Walking into the venue that first night, April 17, 2015, I expected a bittersweet night of tears. I predicted that when it was all over, we’d trudge outdoors in funereal fashion, mourning the loss of something so dear to us. I couldn’t have been more wrong. From the first acoustic notes on Friday night to the last time Chris shouted “I’ve got blisters on me fingers!” it was a celebration of joy and life.
Travis and Collin began the first night with an acoustic set of songs they’ve never played before. Let’s call it A Softer Side of Shit. The pair led the crowd in a campfire-like singalong, with everyone thrusting their beers in the air. For the second set, they played the earliest of the Beatles’ material, the songs that always made me squeal and jump around like a schoolgirl. How can you not scream when “She Loves You” starts? For the third set, they played deeper cuts like “Dig A Pony,” “Lovely Rita,” and “Rain,” which made me burst into tears out of nowhere. For an encore, they performed solo material, like “Imagine,” with Travis at the keyboard and Collin arm-in-arm with the audience, singing along.
Every time a song ended, I couldn’t help but think that this was the last time we’d hear these songs in performance. My mind would search for past memories of these songs and try to lose itself in the comforting nostalgia. But then, like the stark silence following the last sounds of “I Want You (She’s So Heavy),” reality would drop its weight upon me all over again.
At dinner before the second performance, I was gripped in a moment of anxiety: what’s next for all of us? I wondered how any of us are going to replace this moment or find anything that can bring us that same particular joy. That joy is time stopping, coming home, the erasure of illnesses, bad moods and interpersonal conflict for a greater, collective sense of closeness.

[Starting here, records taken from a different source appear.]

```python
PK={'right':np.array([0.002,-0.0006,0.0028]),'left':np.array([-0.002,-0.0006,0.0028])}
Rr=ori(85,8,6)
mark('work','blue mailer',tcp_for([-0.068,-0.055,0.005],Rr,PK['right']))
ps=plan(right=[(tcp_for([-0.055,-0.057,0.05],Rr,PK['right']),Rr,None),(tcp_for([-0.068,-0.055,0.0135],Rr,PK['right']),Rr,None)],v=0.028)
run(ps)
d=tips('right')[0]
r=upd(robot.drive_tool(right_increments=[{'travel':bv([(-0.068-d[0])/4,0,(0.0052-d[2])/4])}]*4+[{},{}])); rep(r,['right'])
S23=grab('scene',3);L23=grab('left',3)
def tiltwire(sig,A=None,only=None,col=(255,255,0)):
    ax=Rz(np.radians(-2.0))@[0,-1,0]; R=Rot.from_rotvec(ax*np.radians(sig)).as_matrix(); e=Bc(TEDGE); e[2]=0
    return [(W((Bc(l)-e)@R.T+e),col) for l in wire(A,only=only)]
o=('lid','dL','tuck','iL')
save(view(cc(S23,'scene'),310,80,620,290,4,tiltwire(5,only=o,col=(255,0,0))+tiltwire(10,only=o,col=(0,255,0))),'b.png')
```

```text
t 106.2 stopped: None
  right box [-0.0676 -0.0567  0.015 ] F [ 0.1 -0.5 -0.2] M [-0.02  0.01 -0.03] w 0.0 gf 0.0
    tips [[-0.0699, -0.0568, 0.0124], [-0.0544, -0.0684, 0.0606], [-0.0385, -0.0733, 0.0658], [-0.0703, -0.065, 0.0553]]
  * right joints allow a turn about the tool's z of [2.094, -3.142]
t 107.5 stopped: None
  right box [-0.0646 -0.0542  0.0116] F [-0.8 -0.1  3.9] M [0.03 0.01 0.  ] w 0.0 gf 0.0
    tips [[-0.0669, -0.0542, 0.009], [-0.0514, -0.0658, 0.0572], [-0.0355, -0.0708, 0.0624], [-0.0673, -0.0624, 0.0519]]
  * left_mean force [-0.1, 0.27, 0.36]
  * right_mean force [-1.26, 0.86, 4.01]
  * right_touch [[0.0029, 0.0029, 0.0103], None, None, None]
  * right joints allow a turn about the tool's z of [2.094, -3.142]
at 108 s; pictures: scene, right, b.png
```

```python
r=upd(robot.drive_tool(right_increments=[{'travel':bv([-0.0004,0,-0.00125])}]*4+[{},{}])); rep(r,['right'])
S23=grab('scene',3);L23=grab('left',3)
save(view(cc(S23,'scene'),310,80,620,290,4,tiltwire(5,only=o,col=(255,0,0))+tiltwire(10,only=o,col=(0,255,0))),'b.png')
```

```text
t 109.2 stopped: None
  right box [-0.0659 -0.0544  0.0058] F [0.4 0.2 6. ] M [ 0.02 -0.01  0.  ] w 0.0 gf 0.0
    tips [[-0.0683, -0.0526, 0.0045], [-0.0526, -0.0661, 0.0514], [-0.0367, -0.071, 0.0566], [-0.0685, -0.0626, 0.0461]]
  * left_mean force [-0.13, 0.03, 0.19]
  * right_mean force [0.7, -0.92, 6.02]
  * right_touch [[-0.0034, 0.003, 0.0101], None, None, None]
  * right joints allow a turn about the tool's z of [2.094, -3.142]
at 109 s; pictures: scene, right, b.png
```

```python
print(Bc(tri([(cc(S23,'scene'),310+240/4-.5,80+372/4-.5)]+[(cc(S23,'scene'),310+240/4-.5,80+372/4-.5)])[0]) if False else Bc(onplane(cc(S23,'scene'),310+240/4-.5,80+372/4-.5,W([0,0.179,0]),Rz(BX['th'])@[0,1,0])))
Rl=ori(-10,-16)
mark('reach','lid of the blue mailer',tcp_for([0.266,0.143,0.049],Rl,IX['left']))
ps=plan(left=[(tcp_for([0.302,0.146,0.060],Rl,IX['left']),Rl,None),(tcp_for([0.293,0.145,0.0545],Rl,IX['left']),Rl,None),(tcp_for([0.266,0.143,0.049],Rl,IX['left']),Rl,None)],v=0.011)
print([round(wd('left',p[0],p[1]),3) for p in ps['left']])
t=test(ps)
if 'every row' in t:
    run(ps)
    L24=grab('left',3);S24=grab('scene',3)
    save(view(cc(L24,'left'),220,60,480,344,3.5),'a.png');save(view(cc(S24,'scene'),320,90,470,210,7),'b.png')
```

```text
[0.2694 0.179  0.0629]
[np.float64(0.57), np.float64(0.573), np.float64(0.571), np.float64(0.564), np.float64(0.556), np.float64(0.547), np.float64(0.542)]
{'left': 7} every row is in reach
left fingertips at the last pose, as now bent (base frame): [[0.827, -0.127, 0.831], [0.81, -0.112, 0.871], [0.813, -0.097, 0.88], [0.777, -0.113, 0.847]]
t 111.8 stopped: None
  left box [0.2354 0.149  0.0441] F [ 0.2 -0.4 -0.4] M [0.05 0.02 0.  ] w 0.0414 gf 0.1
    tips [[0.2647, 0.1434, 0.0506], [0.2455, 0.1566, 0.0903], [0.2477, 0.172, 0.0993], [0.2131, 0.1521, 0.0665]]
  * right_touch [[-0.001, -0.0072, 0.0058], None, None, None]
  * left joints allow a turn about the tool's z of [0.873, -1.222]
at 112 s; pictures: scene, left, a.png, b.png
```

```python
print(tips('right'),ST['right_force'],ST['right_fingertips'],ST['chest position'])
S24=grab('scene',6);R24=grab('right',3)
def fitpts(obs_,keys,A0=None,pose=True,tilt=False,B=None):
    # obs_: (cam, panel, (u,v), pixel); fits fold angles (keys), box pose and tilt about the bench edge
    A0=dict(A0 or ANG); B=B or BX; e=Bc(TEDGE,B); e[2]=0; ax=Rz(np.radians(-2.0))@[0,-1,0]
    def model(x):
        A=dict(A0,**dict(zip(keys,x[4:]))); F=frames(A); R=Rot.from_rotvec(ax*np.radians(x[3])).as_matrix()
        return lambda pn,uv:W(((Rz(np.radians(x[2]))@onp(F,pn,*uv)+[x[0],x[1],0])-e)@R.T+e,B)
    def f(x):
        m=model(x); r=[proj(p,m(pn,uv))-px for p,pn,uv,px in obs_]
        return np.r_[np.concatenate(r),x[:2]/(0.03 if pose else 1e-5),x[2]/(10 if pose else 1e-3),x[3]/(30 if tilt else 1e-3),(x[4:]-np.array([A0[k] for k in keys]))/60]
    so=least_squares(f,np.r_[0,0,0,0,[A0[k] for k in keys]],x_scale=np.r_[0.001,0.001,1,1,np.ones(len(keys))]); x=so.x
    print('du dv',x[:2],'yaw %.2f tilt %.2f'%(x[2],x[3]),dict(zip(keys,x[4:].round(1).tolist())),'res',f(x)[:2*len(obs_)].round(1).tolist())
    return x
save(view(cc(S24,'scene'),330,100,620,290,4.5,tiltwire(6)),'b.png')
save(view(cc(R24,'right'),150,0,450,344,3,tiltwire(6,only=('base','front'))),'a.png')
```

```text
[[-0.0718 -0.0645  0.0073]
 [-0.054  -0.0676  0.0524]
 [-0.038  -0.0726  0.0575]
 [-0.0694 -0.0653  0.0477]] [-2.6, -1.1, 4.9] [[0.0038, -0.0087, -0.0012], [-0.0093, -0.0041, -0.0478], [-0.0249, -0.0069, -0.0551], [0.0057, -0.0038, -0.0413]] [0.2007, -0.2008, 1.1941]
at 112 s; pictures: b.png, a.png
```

That anxiety was replaced with a feeling of celebration as the second and final show began with a set of both early songs and later, more emotionally impactful tracks. “Tomorrow Never Knows” tore the roof off, and I wished this wasn’t the last time I’d be submerged in this blanket of sound. After a couple tracks from Sgt. Pepper and the birthday song (what will next April’s birthday mean without hearing “Birthday?”), the group launched into a performance of Abbey Road in full. “Carry That Weight” and “The End” had the crowd seething for more, and thankfully, the four of them came back out for the encore of a lifetime.
I don’t remember many of the concrete details surrounding this performance of “Hey Jude” and “Helter Skelter” – it felt like I left my body, and now I can only conjure up brief images. I do recall someone pushing me onstage to sing and dance as hard as humanly possible for “Hey Jude.” I recall seeing Travis’s white shoes leaving the stage floor as he crowd surfed on top of a writhing audience. I recall looking out into that audience and feeling so proud and overjoyed that this was happening in our little town, for our friends and by our friends. And then we ran back to the floor to watch “Helter Skelter” one last time from our spot at the very front. Because from where else are you going to watch a Shitty Beatles show?
Thank you, Collin. Thank you, Eric. Thank you, Chris. Thank you, Travis. You’ve given us memories we’ll carry on for the rest of our lives, and you are dearly loved.